SAGAL: The, quote, butt music from hell discovered in the painting "The Garden of Earthly Delights" by Hieronymus Bosch. And your last story of art hiding something comes from Faith Salie.

FAITH SALIE: The Lincoln Memorial, awe-inspiring, breathtaking, a monumental lie. That's the bombshell recently dropped by Princeton Ph.D. candidate Margot Quinlan(ph), who has discovered that our 16th president hated sitting. America's iconic masterpiece of Lincoln sedately ensconced in a chair makes a liar out of Honest Abe because according to his most obscure writings, the famously lanky 6'4" Lincoln suffered so much restless discomfort from being confined to 19th century furniture that he refused to have a chair at his desk.

(LAUGHTER)

SALIE: Lincoln mused that, quote, sitting saps the soul. I find in my darkest hours that nothing so inspires as standing over my team of rivals, who are made to sit like schoolchildren.

(LAUGHTER)

SAGAL: All right then, here are the three potential discoveries. From Alonzo Bodden, the fact that the statue of Michael Jordan here in Chicago does not really have a Nike swoosh, it just got painted on by Nike. From Roy Blount Jr., the discovery, deciphering and playing of, quote, the "Butt Music from Hell" found in an old painting. And from Faith Salie, that Lincoln, depicted sitting in the famous statue of him in the Lincoln Memorial, never really liked to sit. Which of these is the real discovery in the art world this week?

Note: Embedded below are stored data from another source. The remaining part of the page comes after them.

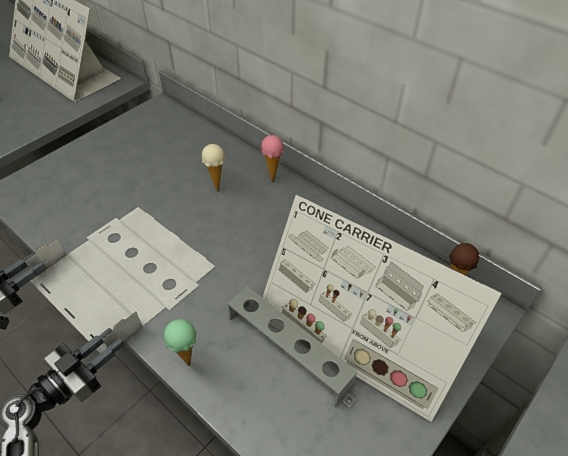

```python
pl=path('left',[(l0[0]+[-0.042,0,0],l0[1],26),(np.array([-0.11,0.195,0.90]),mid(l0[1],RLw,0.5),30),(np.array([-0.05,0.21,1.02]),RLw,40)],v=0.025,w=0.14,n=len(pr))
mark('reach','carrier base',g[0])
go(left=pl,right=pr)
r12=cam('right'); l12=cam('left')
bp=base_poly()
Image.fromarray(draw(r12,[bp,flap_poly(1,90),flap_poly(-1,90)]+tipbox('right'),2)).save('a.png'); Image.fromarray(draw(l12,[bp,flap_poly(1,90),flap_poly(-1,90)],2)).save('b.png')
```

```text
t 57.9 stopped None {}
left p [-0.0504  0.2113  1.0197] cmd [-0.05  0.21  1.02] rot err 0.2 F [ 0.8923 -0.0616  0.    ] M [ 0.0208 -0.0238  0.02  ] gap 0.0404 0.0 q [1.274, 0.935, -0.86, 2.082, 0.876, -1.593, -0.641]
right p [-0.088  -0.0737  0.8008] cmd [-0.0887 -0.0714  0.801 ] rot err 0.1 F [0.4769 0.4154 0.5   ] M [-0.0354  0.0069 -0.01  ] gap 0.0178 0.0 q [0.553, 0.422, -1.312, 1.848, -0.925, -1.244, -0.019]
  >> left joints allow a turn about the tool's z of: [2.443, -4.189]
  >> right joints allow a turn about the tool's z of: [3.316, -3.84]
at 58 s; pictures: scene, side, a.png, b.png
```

BOYCE: Well, I think it's a tough one, but I'm going to go with the Michael Jordan story.

SAGAL: Are you really?

BOYCE: Yes.

SAGAL: So you feel that the Michael Jordan statue did not have the Nike swoosh, so Nike painted it on for years until they were caught?

BOYCE: I think it sounds very possible, knowing Nike.

(LAUGHTER)

SAGAL: Well, to give us the correct answer, here is our intern Seth.

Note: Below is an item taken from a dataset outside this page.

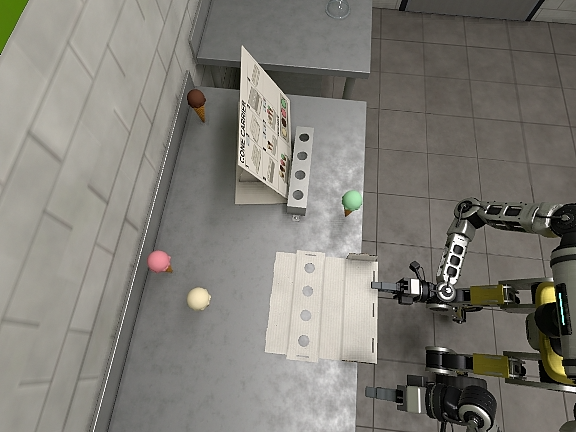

(SOUNDBITE OF SONG, "BUTT MUSIC FROM HELL")

SAGAL: That was Seth, a French Horn player...

(APPLAUSE)

SAGAL: Thank you, Seth - playing the "Butt Music From Hell," written hundreds of years ago on the backside of a tormented soul in hell by Hieronymus Bosch and only this week deciphered, transcribed and played. So obviously, as you now know, Roy had the correct answer. You did not win, but you did earn a point for Alonzo by being fooled by his very credible story of Nike being up to their Nike ways.

JR.: Hey, Doc, just because it didn't win and I made it up doesn't mean it's not true.

(LAUGHTER)

BOYCE: It's a great story. I'm still going to believe it.

SAGAL: Patrick, thank you so much for playing.

BOYCE: All right, well thank you very much.

SAGAL: Bye-bye.

(APPLAUSE)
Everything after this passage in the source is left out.